The TortsProf blog is reporting that the New Hampshire Senate has adopted an early offer approach to medical malpractice that would allow a patient to initiate the early offer process.
According to an article in the Union Leader, Senate Bill 406 establishes an “early offer” program in which a medical provider would have to offer a settlement to an aggrieved patient within 90 days. The settlement would be based on medical costs and lost wages, while limiting pain-and-suffering damages, from $1,700 for minor harm to $117,500 for grave harm. Participation in the program would be voluntary for patients.
The fact that the program is voluntary is a good thing, but given the incredibly low caps on damages it would seem its utility would be very limited.
Aside from that, as with all early offer programs, another main problem is that the program is basically unfair to the plaintiffs in one basic respect.

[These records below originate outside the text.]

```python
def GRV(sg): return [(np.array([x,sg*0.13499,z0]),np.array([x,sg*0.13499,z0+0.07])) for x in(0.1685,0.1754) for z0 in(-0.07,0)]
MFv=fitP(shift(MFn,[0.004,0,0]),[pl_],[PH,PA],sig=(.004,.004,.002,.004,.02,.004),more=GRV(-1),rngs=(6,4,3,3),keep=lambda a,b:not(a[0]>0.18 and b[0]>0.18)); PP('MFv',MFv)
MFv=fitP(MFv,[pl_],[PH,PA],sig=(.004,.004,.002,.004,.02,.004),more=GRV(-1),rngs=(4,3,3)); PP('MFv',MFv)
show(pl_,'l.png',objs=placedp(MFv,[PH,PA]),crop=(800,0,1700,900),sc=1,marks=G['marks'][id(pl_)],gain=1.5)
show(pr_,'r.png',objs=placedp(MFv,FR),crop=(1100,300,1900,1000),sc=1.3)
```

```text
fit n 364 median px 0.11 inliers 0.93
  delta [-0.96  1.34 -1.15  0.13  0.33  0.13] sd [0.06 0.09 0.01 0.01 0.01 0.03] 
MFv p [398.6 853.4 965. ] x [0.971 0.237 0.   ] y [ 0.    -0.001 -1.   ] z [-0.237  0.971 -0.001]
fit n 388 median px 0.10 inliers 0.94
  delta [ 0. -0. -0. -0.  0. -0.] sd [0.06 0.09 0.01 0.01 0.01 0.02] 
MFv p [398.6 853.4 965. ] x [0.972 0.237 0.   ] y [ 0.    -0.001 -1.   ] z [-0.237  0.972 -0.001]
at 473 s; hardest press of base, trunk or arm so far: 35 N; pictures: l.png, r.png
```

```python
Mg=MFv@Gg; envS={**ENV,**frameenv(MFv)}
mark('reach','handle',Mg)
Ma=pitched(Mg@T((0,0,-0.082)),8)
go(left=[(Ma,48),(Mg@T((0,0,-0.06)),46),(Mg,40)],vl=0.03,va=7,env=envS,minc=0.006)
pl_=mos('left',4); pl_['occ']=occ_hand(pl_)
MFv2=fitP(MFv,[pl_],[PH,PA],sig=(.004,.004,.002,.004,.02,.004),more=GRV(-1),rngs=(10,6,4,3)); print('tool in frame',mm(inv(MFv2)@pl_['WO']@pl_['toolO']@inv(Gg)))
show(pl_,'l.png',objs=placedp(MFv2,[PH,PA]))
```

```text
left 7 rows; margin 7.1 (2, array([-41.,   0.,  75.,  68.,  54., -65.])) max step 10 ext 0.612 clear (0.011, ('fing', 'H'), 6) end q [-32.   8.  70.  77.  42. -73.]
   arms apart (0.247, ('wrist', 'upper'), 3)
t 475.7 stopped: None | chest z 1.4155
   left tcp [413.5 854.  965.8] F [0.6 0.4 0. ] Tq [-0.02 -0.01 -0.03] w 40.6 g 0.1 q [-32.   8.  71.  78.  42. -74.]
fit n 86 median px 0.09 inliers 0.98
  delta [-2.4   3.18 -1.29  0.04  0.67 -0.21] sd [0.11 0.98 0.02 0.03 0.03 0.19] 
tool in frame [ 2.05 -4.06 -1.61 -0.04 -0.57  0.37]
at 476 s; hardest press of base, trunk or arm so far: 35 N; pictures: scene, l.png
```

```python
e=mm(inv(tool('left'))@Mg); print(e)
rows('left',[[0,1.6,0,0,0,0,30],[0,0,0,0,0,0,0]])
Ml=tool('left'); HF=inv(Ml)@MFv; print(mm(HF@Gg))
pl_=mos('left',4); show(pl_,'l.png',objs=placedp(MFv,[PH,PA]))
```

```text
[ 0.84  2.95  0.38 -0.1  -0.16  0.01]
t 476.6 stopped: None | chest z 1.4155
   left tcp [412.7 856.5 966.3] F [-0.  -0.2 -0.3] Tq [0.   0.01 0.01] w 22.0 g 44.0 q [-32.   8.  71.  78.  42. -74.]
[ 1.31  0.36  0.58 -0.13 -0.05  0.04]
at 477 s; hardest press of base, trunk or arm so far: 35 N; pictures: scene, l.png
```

For the defendant to be able to make a reasonable offer, the plaintiff has to provide the defendant with all the available information before the defendant has to offer any in return. In other words, the system is flawed in that it depends on the plaintiff disclosing all its evidence before getting the benefit of doing discovery. It is this one sided discovery function that have resulted in similar proposals to be abandoned in other jurisdictions in the past.
Of course, as you would expect, the rhetoric is always the same and the attack on the plaintiffs' bar is vicious. Take a look at the comments under the Union Leader article for example. Unfortunately, many of those comments are misinformed as I have documented many times over the last two years here.